Gustafson, Pfc Henry L.

Oct. 18, 2011

SOLDIER MISSING FROM KOREAN WAR IDENTIFIED

The Department of Defense POW/Missing Personnel Office announced today that the remains of a U.S. serviceman, missing in action from the Korean War, have been identified and will be returned to his family for burial with full military honors.

Private First Class Henry L. Gustafson, 18, of Cook Ill., will be buried Oct. 22 in West Lebanon, Ind. In late Nov., 1950, Gustafson was assigned to 31st Regimental Combat Team in North Korea, when the division came under attack near Kaljon-ri, near the Chosin Reservoir. The unit was forced to withdraw to a more defensible position near Hagaru-ri, south of the reservoir. Private First Class Gustafson was taken as a prisoner of war by the Communist Forces.

After the 1953 armistice, a surviving POW confirmed that Private First Class Gustafson had been captured by enemy forces, and died from lack of medical care in captivity shortly after being captured.

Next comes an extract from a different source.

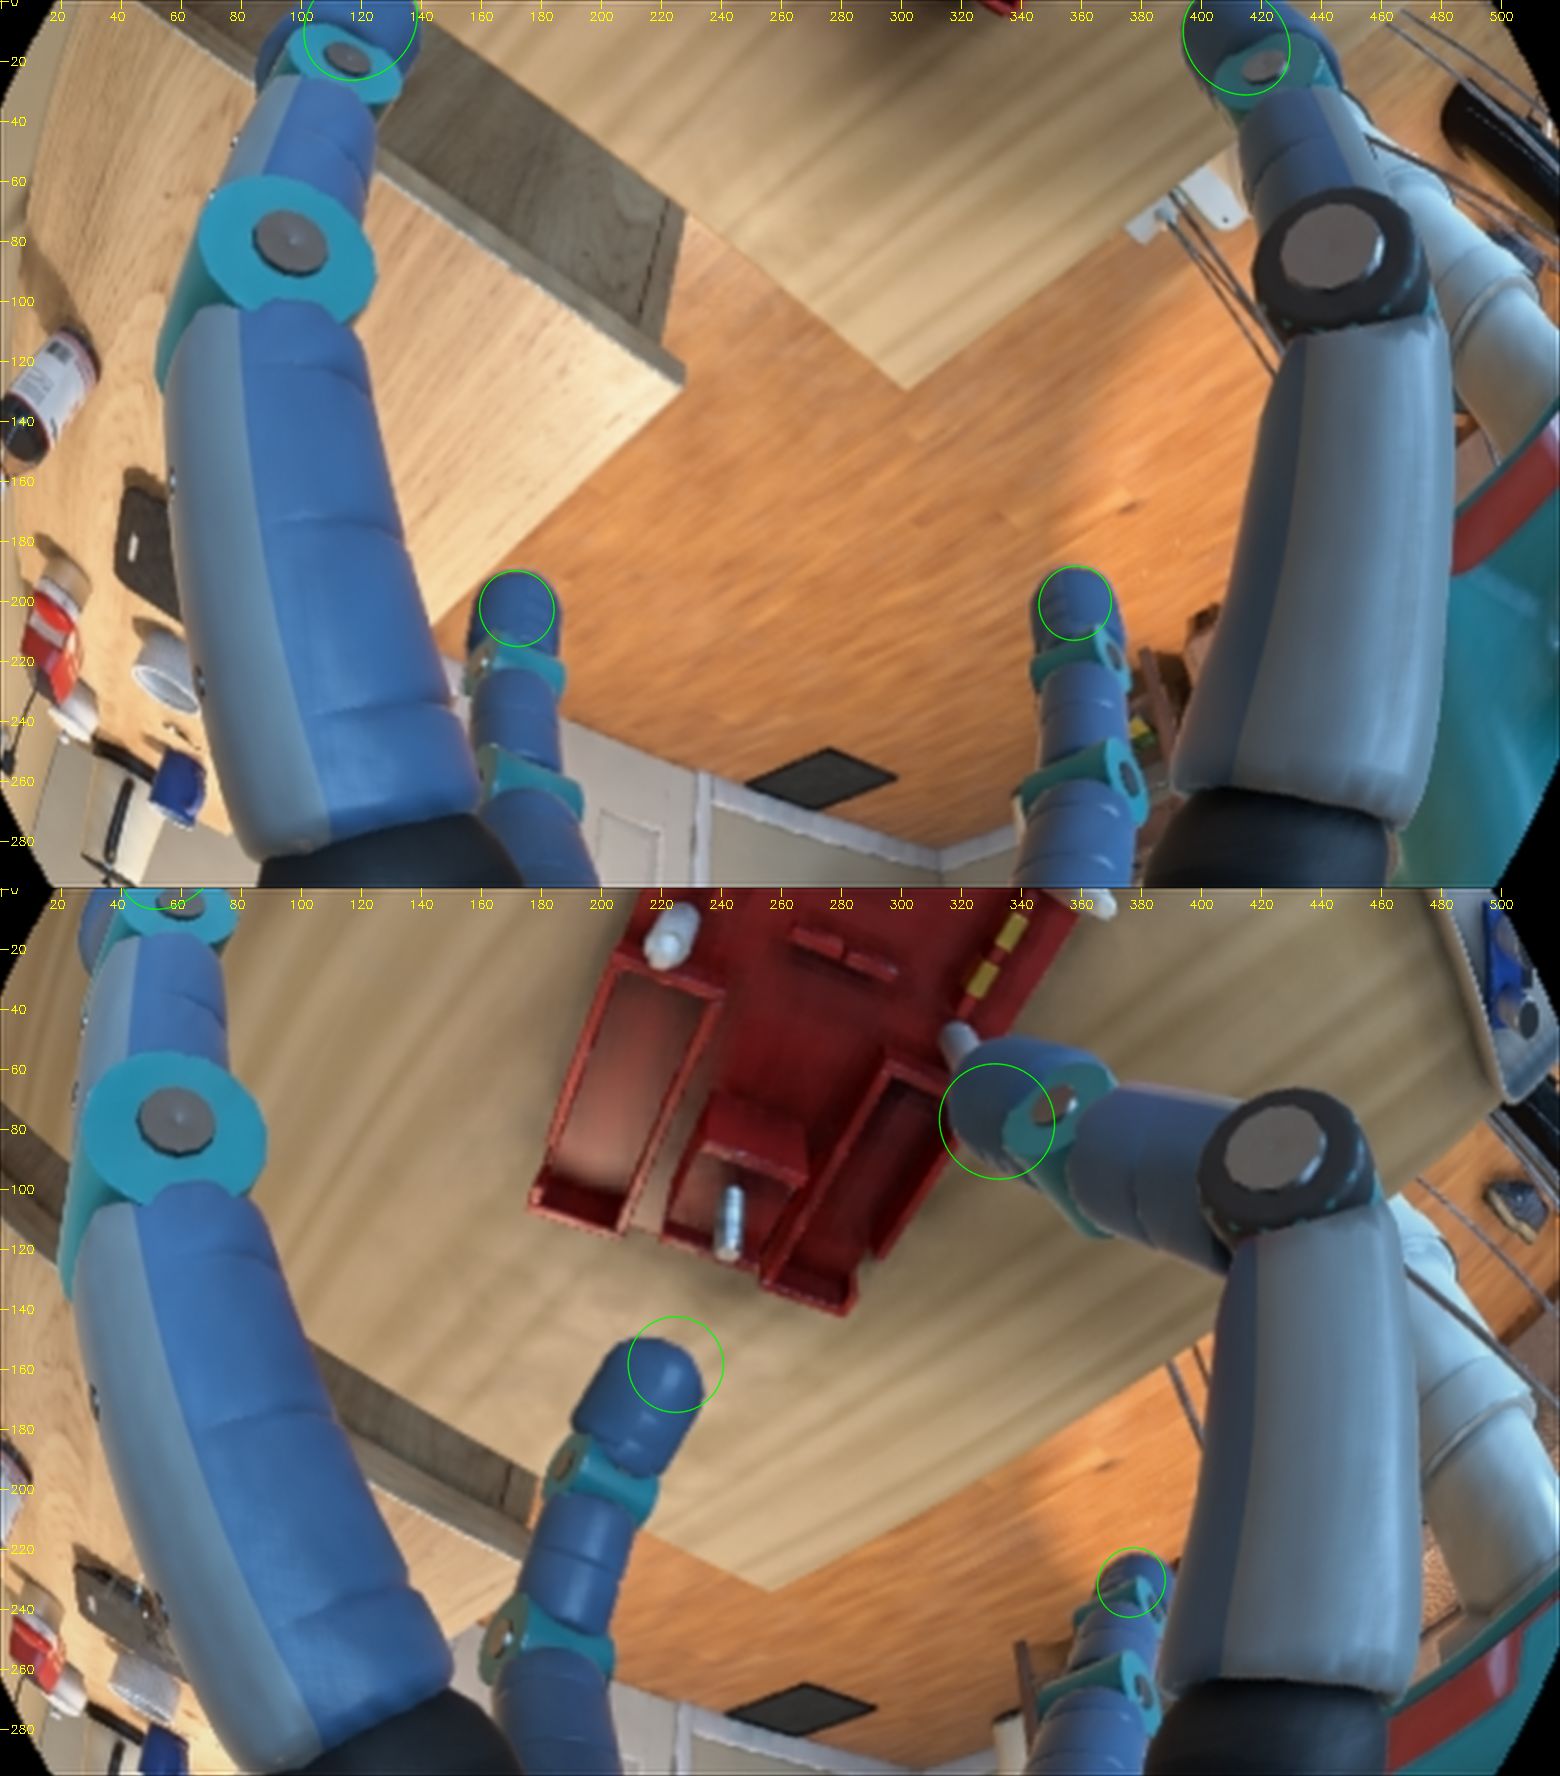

Between 1991 and 1994, North Korea gave the United States 208 boxes of remains believed to contain the remains of 200-400 U.S. servicemen. In the late 1990s and early 2000s, additional human remains were recovered by join U.S./Democratic People’s Republic of Korea teams in North Korea. From these remains the Department was able to identify the remains of Private First Class Gustafson through DNA testing.

Among other forensic identification tools and circumstantial evidence, scientists from the Joint POW/MIA Accounting Command and the Armed Forces DNA Identification Laboratory also used dental comparisons and mitochondrial DNA – which matched that of Private First Class Gustafson’s mother—in the identification of the remains.